Jezabel Lima, left, and Juan Enjamio, right. Jezabel Lima, left, and Juan Enjamio, right.

Employers face a Catch-22.

On the one hand, they could be liable for retaining employees who infect others with coronavirus.

And on the other, they must maintain the privacy of staff’s medical and other health information under federal law.

So what’s the best way to comply, and safeguard businesses and employees?

Here’s what lawyers suggest.

HIPAA and negligent retention

Negligent retention occurs if an employer retains an employee whose actions could be harmful to the other employees. There are ways to uncover pertinent information relating to employee safety, but the potential for violating the Health Insurance Portability and Accountability Act  makes it imperative to exercise caution when obtaining and acting on it.

In other words, the employer must keep staff safe, while taking into account privacy restrictions under HIPAA.

That’s important because when it comes to assigning blame, the law considers what the employer knew.

For instance, if the staff member fails to disclose that he or she has an illness, or doesn’t exhibit any symptoms, then the employer is likely not liable for an infection that this worker spreads to other, advises Jezabel P. Lima, a partner of Levine Kellogg Lehman Schneider + Grossman in Miami, who specializes in labor and employment law.

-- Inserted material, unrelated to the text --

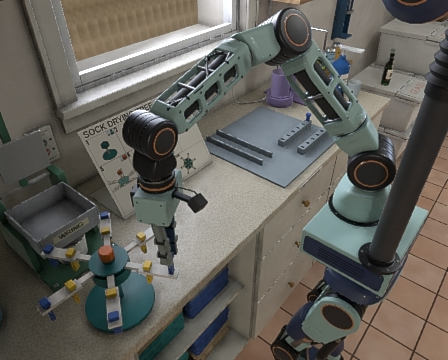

Lima cites to guidance from the Centers for Disease Control and Prevention, saying an employer does not have a duty to take the temperatures of their staff. It is all based on what the employer knows or should reasonably know.

“if an employee calls out sick and they tell you, ‘I had a fever and my throat is bothering me,’ and they call out that day, and the next day that employee shows up to the office, now you can see where you can have a situation where you potentially have a negligent retention on your hands,” Lima said.

‘We’re not doctors’

With the COVID-19 epidemic, attorneys say businesses have a heightened duty to determine whether to direct staff to stay at home.

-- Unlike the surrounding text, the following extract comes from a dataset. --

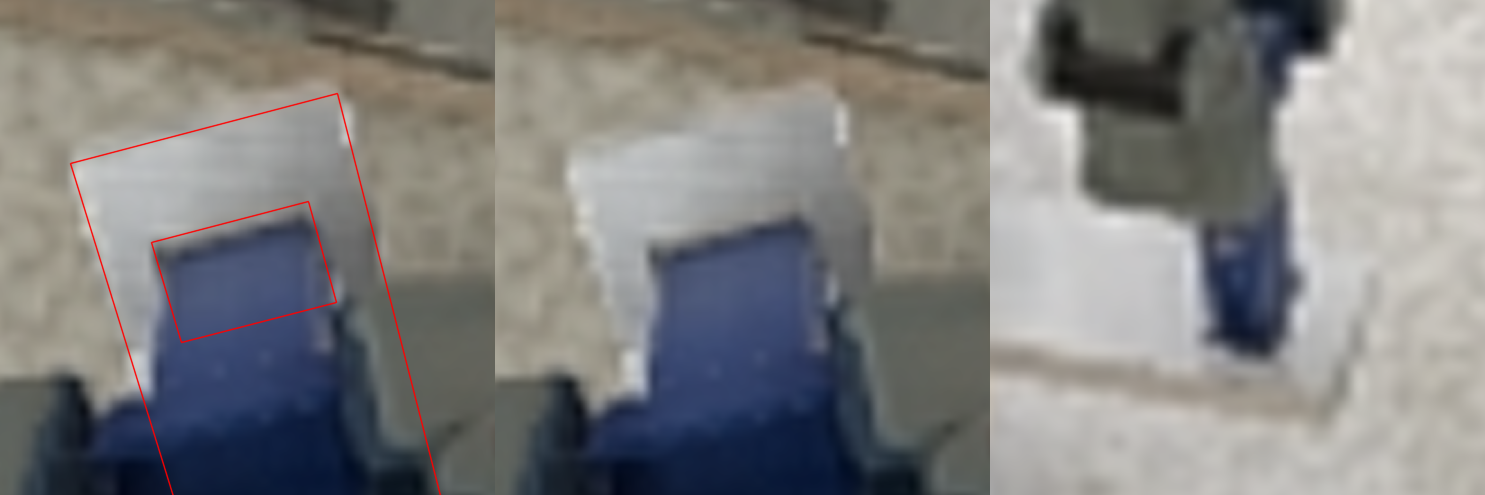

“We’re not doctors,” Lima said. “It comes back to: Did we make an appropriate investigation?”

Part of that investigation could involve the use of a pre-aggressive confidential questioning to guide the employer’s actions, advises Juan Enjamio, a partner at Hunton Andrews Kurth.

Pre-aggressive confidential questioning allows the firm to identify if a person had contact with a known coronavirus carrier, or with someone who’s been exposed to the virus.

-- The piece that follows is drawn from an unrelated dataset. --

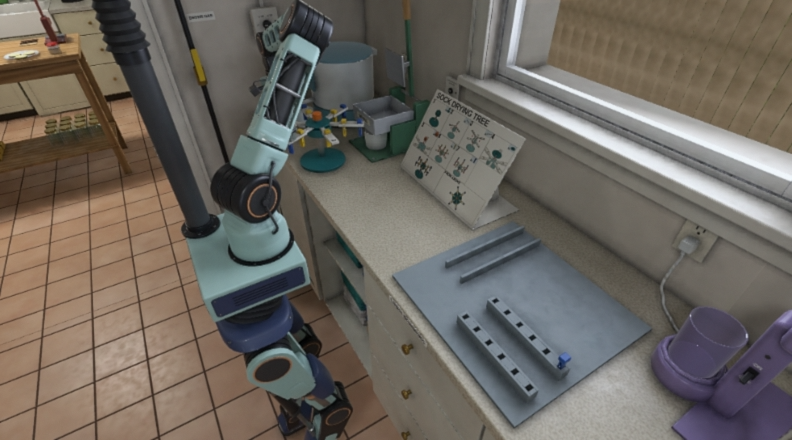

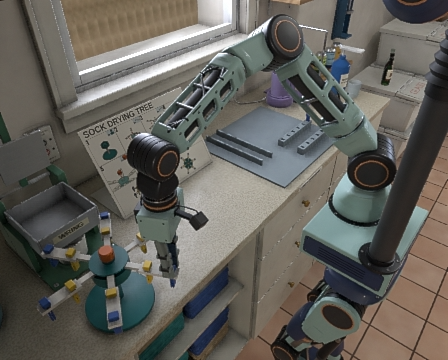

“The employer still has to be very careful to maintain the privacy of employee health information,” Enjamio said. “Whatever the employer learns cannot be communicated to anyone else, except on an absolute need-to-know basis.”

Beyond questioning, employers should be mindful of the latest information on the medical and legal landscape. Authoritative sources in the public health arena can help a company or corporation align its policies on the coronavirus pandemic with the latest official recommendations.

The Florida Department of Health reported 137 cases and four deaths from coronavirus in the state as of Monday. And the number of cases and deaths in the United States is rising, according to the CDC, which Sunday recommended limiting gatherings to no more than 50 people for the next eight weeks.

Attorney Enjamio advises his clients to stay abreast of the latest announcements from public health agencies. He also recommends they remain mindful of measures by local and state governments. For instance, Miami Beach and Fort Lauderdale are closing public beaches and non-essential business by 10 p.m. withing their cities, while Miami-Dade made a countywide rule that forces bars, restaurants and nightclubs to close at 11 p.m., starting Monday.

“The regulatory and legal landscape of laws being passed are changing,” Enjamio said. “You have to keep up with that because it is changing rapidly.”